Shares of STAAR Surgical (STAA -0.56%) were down 9.6% on Thursday, according to data provided by S&P Global Market Intelligence, after announcing mixed quarterly results relative to Wall Street's expectations and lowering its near-term outlook.

To be sure, the implantable lens specialist saw net sales climb 14% year over year to $92.3 million in the second quarter -- slightly below estimates for sales of $93 million. On the bottom line, that translated to an adjusted net income of $19.7 million, or $0.40 per share (down from $0.42 per share a year earlier), handily exceeding estimates for earnings of $0.32 per share.

So what

STAAR Surgical's revenue growth was driven entirely by 19% growth (20% at constant currency) in sales of its Implantable Collamer Lens (ICL) products to $93.1 million, offset partially by a $0.7 million sales reduction related to a sales return reserve of some intraocular lens (IOL) products. It seems revenue would have been roughly in line with expectations had it not been for that adjustment.

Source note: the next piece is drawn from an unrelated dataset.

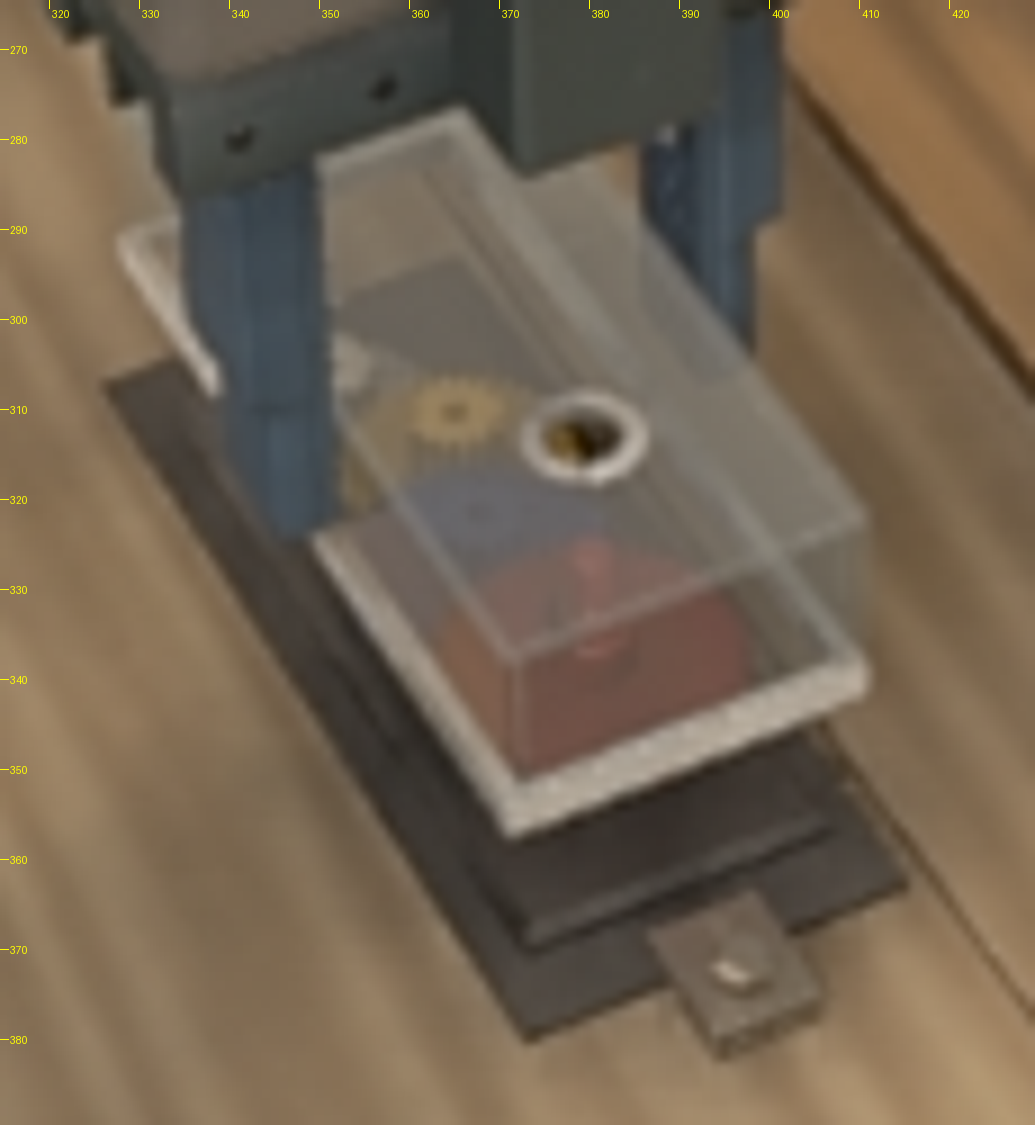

STAAR Surgical CEO Tom Frinzi noted that the peak implant season for their EVO ICL lenses in China "had a strong start in June" while the products continue to enjoy a "strong market position and long runway for growth" in the Asia-Pacific region. In the U.S. market, however, Fritz added that while ICL growth has "exceeded industry trends," it's been below company expectations to date. The company is also remaining cautious, Fritz added, "given increased conservatism related to the global environment."

Now what

As such, STAAR Surgical now expects fiscal 2023 ICL sales of $320 million to $325 million, or 20% year-over-year growth -- a reduction from previous guidance for 28% global ICL sales growth this year.

To be clear, this doesn't mean STAAR Surgical is a broken business. On the contrary, it's still a fast-growing company with a compelling product portfolio, attractive unit economics, and a long runway for growth. But given this mixed quarterly and forward guidance reduction amid macro concerns in the near term, it's hardly surprising to see shares pulling back today.